Luz Casal. Nuestra Primera Dama

La obra de Luz Casal es ejemplar en lo estrictamente artístico, una trayectoria que abarca cuatro décadas de ejemplar evolución y aborda de manera brillante todo tipo de géneros. Pero también resulta edificante por lo que tiene de pionera –mujer rockera en la España de la Transición, incuestionable modelo para muchas que vinieron después a ambos lados del Atlántico– y por la libertad creativa que siempre la ha guiado. Ajena a caprichos de temporada, libre de los yugos en que suelen convertirse las modas, hace mucho tiempo que ocupa el espacio reservado a nuestros clásicos populares. Su eminente figura no solo conserva intacto el atractivo de lo auténtico, sino que desborda en múltiples direcciones gracias a su discreción, su sensatez y el profundo respeto que profesa hacia el oficio de cantar.

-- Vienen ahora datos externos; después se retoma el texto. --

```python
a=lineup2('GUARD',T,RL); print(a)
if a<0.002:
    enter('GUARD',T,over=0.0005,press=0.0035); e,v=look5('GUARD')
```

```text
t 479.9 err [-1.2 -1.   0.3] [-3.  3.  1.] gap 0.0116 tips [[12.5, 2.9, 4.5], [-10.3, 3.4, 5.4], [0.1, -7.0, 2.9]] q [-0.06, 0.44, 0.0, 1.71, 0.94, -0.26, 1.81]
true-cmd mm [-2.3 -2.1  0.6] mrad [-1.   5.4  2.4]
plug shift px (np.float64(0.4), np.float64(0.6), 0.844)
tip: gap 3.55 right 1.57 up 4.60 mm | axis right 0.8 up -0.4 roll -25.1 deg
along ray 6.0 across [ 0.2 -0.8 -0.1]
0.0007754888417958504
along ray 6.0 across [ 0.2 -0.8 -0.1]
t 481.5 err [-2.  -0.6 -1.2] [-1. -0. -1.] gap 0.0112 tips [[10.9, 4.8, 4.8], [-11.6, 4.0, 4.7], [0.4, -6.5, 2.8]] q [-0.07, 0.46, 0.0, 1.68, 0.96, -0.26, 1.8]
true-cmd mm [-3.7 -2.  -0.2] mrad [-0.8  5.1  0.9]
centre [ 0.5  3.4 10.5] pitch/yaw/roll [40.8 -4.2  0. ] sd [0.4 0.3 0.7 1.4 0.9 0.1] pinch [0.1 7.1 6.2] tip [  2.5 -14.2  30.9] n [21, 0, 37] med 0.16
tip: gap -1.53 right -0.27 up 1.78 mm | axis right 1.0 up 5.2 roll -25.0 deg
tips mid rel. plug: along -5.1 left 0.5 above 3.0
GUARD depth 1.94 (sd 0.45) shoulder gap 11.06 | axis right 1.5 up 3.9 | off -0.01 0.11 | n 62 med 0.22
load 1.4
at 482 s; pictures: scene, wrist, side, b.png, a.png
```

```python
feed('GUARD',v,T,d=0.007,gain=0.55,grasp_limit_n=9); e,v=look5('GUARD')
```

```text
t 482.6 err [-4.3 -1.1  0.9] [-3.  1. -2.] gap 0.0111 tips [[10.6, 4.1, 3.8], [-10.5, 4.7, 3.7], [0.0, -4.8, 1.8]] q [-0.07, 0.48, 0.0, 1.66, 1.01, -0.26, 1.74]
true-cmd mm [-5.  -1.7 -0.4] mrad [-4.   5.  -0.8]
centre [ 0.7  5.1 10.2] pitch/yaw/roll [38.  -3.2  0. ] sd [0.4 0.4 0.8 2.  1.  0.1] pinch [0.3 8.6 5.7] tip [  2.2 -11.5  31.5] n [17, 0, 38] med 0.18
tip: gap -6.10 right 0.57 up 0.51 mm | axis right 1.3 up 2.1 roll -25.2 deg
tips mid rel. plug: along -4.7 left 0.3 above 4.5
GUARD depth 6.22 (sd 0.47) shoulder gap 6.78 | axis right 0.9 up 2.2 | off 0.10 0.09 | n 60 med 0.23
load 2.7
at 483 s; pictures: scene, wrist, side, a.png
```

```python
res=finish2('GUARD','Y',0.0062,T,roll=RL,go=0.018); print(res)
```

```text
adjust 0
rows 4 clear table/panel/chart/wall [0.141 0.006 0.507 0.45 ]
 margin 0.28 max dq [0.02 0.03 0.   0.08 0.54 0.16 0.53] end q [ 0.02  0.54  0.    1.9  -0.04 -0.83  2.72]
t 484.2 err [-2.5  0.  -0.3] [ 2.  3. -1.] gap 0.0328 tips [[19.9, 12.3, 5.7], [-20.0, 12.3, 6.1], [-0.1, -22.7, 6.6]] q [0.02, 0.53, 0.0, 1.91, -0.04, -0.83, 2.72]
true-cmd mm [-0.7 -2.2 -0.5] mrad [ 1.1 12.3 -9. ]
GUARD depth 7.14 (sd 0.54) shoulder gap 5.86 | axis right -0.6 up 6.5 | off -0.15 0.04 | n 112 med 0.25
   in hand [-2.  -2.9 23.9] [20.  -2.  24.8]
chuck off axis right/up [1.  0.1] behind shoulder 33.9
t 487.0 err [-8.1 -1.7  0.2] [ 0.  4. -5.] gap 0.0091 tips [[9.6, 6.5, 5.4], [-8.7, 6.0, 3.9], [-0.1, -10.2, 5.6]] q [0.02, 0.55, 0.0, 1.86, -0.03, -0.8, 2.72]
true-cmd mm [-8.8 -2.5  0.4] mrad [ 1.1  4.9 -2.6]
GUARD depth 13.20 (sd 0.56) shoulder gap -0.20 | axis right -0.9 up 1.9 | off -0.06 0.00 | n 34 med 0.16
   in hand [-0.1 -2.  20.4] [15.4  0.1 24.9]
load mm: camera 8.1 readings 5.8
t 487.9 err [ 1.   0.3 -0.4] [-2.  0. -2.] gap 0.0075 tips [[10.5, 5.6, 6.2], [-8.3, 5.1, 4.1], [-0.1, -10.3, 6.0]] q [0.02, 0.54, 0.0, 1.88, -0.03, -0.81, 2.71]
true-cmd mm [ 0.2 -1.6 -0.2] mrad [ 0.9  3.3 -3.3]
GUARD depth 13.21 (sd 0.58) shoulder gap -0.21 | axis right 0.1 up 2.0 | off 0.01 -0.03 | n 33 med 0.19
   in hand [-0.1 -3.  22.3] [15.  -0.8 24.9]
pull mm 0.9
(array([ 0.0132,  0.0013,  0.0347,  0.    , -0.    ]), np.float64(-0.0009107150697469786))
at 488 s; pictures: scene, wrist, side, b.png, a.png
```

Se intuía que esta cita en Universal Music Festival –se agotaron las entradas, como no podía ser de otra forma– iba a ser muy especial, porque se trataba de la única oportunidad para revivir el concierto que protagonizó hace poco menos de un año en la compostelana plaza del Obradoiro junto a la Real Filharmonía de Galicia, aunque ahí queda el álbum en directo “Solo esta noche. 21/7/2021” como brillante testigo de aquella velada. Y huelga decir que la cantante de Boimorto volvió a ratificar su excepcional condición, con una actuación en la que volvió a desbordar como intérprete.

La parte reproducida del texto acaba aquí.